Kubuś uśmiecha sie czesto ale slabo gada. Czasami troszeczke. Alee starszy syn tez nie gadał nie gaworzył a jak miał 1.5roku to tak zaczał gafać ze do tej pory nie przestaje -
stere wrote:Mama Ali
http://treningdlamam.com/powrot-biegania-porodzie/
...po poprzedniej ciazy wrocilam do biegania po 3 miesiacach i mocno nadwyrezylo to moje miesnie dna miednicy, pomimo ze przed ciaza i w ciazy uprawialam sport..
Zgłupiałam już. Czyli mimo wizyty u ginekologa powinnam wybrać się też do fizjoterapety? Po córce zaczęłam ćwiczenia niemal od razu, właściwie nie bardzo wiedziałam o zaleceniach odczekania odpowiedniego czasu. -
Mama -Ali czyli byłaś już drugi raz u gina od cc? Ja byłam na kontroli po połogu, wybieram się w wakacje znów, bo po porodzie nie robiłam cytologii. Teraz chodzę na dość szybkie spacery nawet po 8 km...hm...może też się wybiorę na kontrolę wcześniej.
-
Malineczka, ale nawet jak masz dziecko w chuście to nie oznacza że wszystko da się z nim zrobić
Iza dużo się uśmiecha i sporo gada. Rączkami i nóżkami macha jak szalona, ale nie zauważyłam żeby świadomie trącała zabawki, raczej w ogóle ich nie trąca tylko je ogląda, za to sutka potrafi bezbłędnie rączką złapać, nie wiem czy jakiś magnes na niego ma czy co -
Mania, tak byłam drugi raz. Pierwszy tuż po porodzie, bo musiałam wziąć recepte na leki i przy okazji lekarz obadał mi cięcie i teraz. No i też miałam cytologię robioną teraz, mam nadzieję ze bedzie ok.
Ech, ja dziś nie mam cierpliwości do mojego dziecka. Od rana ciągle jęczy, płacze.

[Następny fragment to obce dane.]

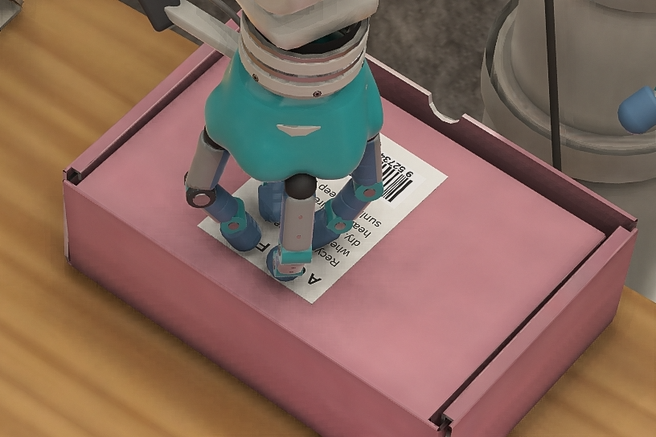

Kiepsko je, wygina mi się przy jedzeniu, szybko się nudzi. Teraz było karmienie i znów to samo. Szlag mnie już trafia i nerwy puszczają. Odniosłam go do łóżeczka, słysze jak płacze ale sama musze sie chyba najpierw uspokoić...
Dziewczyny z 3 miesięczniakami- czy teraz jest jakiś skok rozwojowy?